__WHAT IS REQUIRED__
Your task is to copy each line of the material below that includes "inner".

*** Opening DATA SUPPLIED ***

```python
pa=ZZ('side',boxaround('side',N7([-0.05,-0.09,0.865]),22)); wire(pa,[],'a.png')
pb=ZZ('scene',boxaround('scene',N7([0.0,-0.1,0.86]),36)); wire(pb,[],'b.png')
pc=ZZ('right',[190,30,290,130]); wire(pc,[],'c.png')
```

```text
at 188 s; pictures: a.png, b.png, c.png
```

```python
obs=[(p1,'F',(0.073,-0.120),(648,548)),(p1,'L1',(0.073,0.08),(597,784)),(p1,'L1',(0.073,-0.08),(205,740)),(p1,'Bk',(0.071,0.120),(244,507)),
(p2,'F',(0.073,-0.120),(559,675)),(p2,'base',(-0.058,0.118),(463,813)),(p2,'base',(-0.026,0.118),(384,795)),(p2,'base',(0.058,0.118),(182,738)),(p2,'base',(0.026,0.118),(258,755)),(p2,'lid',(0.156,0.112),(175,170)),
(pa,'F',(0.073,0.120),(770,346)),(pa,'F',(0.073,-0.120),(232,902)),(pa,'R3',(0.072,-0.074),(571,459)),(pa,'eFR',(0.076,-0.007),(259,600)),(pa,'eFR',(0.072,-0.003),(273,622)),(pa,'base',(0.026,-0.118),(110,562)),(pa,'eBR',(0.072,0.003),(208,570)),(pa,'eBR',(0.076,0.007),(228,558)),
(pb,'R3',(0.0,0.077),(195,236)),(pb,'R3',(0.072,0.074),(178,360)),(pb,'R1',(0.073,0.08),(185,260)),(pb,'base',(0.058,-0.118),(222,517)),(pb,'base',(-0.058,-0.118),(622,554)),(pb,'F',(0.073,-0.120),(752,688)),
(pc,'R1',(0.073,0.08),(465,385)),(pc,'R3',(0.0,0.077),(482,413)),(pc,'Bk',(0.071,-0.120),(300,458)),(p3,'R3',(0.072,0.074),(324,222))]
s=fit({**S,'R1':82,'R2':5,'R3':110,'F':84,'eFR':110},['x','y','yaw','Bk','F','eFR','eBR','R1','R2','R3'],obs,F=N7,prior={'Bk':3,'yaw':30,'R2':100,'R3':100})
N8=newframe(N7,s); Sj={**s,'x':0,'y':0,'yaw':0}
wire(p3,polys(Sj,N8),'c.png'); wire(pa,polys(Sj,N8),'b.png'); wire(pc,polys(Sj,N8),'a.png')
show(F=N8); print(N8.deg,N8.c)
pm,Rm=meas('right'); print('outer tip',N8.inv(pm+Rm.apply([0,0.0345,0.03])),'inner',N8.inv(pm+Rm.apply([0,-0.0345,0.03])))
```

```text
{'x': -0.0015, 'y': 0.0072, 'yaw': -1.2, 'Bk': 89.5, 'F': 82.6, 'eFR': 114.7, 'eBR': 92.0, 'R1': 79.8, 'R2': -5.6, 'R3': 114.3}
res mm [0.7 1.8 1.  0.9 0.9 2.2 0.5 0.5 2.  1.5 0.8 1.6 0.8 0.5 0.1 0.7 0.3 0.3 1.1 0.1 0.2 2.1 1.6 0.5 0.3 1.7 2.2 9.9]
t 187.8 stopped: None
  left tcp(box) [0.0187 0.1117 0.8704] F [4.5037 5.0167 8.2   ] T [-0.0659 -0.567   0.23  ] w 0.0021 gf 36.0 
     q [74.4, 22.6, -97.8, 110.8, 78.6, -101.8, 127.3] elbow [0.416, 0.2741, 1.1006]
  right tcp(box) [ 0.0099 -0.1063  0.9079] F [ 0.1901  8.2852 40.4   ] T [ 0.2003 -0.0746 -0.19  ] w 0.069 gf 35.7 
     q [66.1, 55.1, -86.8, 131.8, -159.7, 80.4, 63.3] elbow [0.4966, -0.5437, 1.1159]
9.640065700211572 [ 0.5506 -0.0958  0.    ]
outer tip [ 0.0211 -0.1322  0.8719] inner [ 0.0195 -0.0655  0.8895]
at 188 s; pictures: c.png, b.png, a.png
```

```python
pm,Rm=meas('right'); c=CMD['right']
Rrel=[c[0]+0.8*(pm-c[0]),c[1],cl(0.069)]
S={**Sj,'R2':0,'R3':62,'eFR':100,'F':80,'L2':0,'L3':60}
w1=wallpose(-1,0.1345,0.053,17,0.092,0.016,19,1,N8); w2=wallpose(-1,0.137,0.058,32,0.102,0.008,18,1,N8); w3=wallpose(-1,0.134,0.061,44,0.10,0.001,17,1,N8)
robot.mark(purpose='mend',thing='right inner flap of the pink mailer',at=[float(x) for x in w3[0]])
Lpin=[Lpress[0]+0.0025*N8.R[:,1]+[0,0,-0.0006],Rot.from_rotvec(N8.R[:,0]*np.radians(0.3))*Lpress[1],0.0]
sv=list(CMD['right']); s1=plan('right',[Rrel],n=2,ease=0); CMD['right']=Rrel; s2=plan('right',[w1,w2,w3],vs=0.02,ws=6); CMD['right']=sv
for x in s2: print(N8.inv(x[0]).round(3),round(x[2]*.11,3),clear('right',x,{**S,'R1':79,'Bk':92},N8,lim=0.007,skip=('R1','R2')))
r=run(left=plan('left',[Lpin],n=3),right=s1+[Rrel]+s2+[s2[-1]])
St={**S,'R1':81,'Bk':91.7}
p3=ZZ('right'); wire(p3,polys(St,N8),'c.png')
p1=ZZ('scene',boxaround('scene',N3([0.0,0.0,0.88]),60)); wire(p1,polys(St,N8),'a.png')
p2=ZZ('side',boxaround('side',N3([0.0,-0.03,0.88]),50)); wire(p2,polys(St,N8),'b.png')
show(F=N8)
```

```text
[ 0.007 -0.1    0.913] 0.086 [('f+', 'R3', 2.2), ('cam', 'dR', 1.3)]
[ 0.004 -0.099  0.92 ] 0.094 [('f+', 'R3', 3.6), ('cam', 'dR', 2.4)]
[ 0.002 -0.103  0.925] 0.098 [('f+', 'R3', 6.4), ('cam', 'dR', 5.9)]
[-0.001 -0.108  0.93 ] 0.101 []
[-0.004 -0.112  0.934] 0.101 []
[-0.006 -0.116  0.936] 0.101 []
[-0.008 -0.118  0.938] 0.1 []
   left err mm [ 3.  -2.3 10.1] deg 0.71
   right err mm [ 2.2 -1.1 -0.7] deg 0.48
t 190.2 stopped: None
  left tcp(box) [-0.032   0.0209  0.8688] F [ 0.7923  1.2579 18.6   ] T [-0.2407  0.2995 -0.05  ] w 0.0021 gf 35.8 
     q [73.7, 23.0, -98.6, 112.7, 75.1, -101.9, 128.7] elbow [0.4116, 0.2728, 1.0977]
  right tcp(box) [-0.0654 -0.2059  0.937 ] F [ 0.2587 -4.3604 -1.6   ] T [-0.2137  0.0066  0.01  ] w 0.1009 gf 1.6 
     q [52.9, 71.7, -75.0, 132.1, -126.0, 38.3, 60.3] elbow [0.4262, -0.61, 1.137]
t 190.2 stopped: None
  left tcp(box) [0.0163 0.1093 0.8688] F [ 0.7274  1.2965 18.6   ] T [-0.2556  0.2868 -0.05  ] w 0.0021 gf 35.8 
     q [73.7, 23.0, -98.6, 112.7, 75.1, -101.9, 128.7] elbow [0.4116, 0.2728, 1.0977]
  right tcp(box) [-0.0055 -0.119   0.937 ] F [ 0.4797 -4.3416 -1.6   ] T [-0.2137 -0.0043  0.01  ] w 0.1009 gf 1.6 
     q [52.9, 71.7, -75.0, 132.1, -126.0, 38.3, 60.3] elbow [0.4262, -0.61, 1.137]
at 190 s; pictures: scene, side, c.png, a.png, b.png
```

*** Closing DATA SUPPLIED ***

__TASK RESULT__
pm,Rm=meas('right'); print('outer tip',N8.inv(pm+Rm.apply([0,0.0345,0.03])),'inner',N8.inv(pm+Rm.apply([0,-0.0345,0.03])))
outer tip [ 0.0211 -0.1322  0.8719] inner [ 0.0195 -0.0655  0.8895]
robot.mark(purpose='mend',thing='right inner flap of the pink mailer',at=[float(x) for x in w3[0]])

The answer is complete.